Men and women. Can't live together. Can't live apart.
This is hardly a new subject, but playwright Sam Shepard has a more visceral take on it than most. "A Lie of the Mind," the current production at Fells Point Corner Theatre, begins with a character named Jake phoning his brother to say that, this time, he thinks he's killed his wife, Beth.
When we see Beth in the next scene she's in the hospital suffering from brain damage; Jake has killed just about everything in her except her love for him.
Much of the rest of the play consists of roughly parallel scenes that take place in Jake's mother's house in California and Beth's parents' house in Montana. Designer Jim Slivka's set situates them side by side on raised platforms with a chasm in between.

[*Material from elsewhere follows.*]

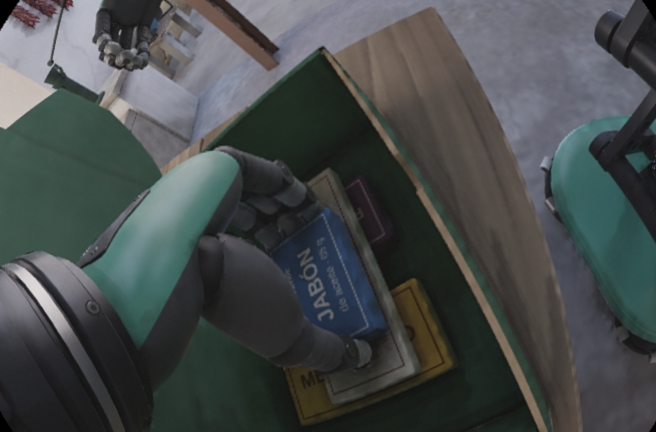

As designs go, this is fairly literal. And that's appropriate considering that, as the action progresses, Shepard engages in such overt symbolism as draping the American flag around Jake's neck.

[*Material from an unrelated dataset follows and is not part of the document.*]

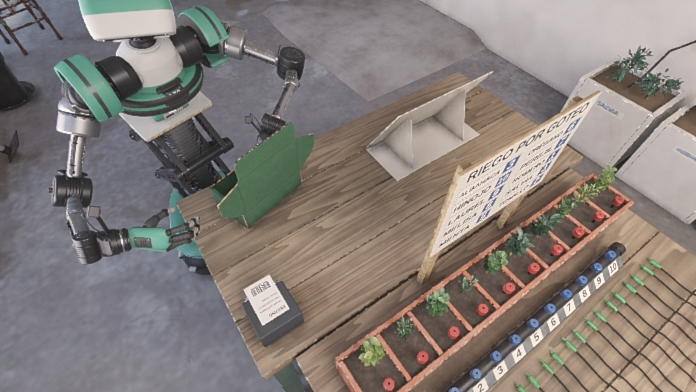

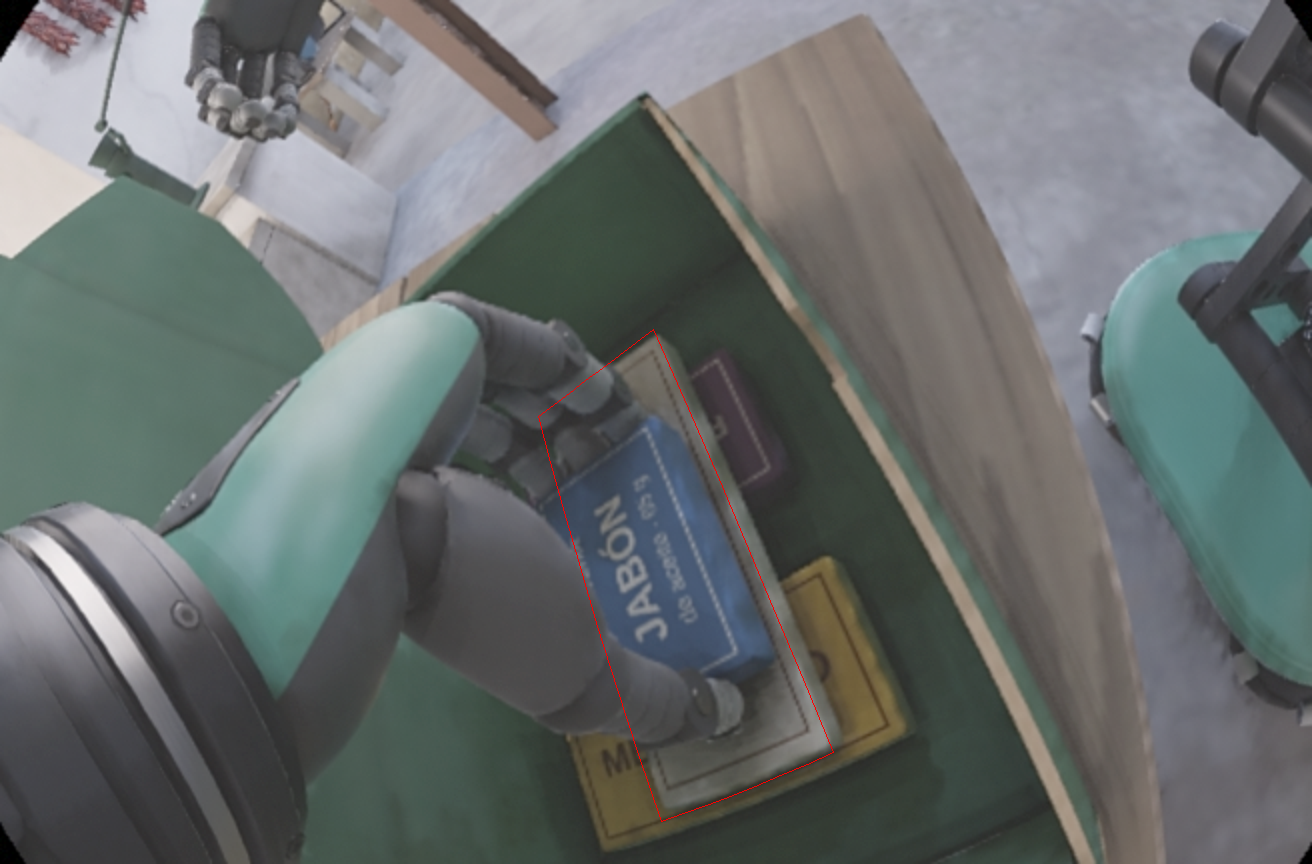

Myth is a palpable thing in Shepard's plays. He doesn't just write about the idea of, say, the Great White Hunter in the American West; he has a character drag a deer carcass on stage.
This overt approach offers a strong stylistic suggestion to a director and cast, and when Denise M. Ratajczak and her actors follow that suggestion, the production has a stinging tone and a loony, black humor. Roger Buchanan, as Beth's father -- a rancher concerned more with hunting deer and respecting the flag than with his daughter's well-being -- epitomizes this broad, manic approach.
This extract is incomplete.